Никогда у меня не было более интересного собеседника, а вскоре мне пришлось узнать, что никогда я не встречался с более великим человеком действия. Тот день оказался последним счастливым днем, проведенным нами вместе. Примерно через час явился фермер, и Ида улыбалась, когда мы все трое, рука об руку, в венках из полевых цветов, шли в направлении повозки.
Мое решение не встречаться с Элси, не искушать ее больше, продержалось недели две-три, после чего с ним было покончено, причем решительнее, чем прежде. Я пригласил Элси пообедать со мной, и она надела платье с низким вырезом. День был теплым, вечер — близким и душным. Мы обедали в отдельном кабинете немецкого ресторана, а потом сидели рядышком, точнее, Элси сидела у меня на коленях, и я обнимал и целовал ее прекрасные обнаженные плечи, прохладные и благоуханные, как цветы.

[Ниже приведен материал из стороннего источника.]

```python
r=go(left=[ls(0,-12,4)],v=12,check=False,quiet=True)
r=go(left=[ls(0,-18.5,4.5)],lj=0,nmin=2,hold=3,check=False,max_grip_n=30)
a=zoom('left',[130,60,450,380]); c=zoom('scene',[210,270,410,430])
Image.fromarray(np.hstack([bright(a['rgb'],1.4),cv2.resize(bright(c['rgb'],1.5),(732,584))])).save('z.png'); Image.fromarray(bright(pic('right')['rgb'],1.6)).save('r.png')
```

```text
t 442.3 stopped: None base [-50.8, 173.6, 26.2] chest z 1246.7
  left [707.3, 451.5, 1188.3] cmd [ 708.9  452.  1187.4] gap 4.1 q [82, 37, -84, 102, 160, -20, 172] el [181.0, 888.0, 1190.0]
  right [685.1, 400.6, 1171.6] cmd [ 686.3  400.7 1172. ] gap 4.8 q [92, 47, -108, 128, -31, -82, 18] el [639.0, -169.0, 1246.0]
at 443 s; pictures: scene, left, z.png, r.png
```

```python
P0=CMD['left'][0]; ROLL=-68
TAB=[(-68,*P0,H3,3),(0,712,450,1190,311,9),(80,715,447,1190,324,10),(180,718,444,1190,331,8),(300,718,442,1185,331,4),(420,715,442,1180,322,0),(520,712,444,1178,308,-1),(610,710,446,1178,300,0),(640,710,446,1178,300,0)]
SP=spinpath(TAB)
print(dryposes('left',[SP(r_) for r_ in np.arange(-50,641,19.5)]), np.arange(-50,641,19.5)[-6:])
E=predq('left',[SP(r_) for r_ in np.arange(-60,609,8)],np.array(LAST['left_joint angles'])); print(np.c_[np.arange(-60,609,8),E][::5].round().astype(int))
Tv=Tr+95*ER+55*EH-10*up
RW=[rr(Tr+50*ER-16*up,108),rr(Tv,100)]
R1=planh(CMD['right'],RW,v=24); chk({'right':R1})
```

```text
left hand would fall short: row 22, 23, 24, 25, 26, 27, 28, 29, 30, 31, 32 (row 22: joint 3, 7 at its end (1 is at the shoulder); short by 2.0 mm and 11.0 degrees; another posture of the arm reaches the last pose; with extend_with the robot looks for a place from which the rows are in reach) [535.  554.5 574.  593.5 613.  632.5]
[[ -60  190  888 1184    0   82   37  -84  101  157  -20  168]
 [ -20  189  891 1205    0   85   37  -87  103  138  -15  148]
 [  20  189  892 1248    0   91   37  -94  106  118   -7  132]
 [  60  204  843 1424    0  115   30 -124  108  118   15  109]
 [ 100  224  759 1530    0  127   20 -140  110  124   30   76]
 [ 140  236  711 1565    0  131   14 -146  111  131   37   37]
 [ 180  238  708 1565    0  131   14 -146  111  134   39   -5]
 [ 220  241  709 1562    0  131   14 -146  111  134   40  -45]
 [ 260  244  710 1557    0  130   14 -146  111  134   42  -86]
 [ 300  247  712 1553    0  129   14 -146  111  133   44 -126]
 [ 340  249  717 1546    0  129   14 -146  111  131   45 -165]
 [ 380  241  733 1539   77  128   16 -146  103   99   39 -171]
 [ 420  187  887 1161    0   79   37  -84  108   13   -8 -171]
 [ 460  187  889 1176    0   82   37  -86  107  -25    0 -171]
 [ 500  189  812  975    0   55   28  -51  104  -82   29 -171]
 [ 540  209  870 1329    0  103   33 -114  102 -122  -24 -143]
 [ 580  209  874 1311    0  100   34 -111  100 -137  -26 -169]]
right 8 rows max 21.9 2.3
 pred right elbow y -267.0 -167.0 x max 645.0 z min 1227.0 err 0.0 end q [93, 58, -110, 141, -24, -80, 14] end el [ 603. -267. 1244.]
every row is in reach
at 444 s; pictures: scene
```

Не знаю, что со мной случилось. Весь день я работал, написал две хорошие статьи, заработал немного лишних денег и сообразил, как заработать еще. Я был возбужден, счастлив и поэтому, верно, немного легкомыслен и немного более требователен, чем обычно. От успеха легко потерять голову, поэтому я обнимал Элси, целовал ее, ласкал с жадностью, не поддающейся описанию. Уже от первого поцелуя я весь напрягся, и когда она остановила меня, то пришел в бешенство; но она все равно отодвинулась, потом встала и постояла пару минут, после чего повернулась ко мне.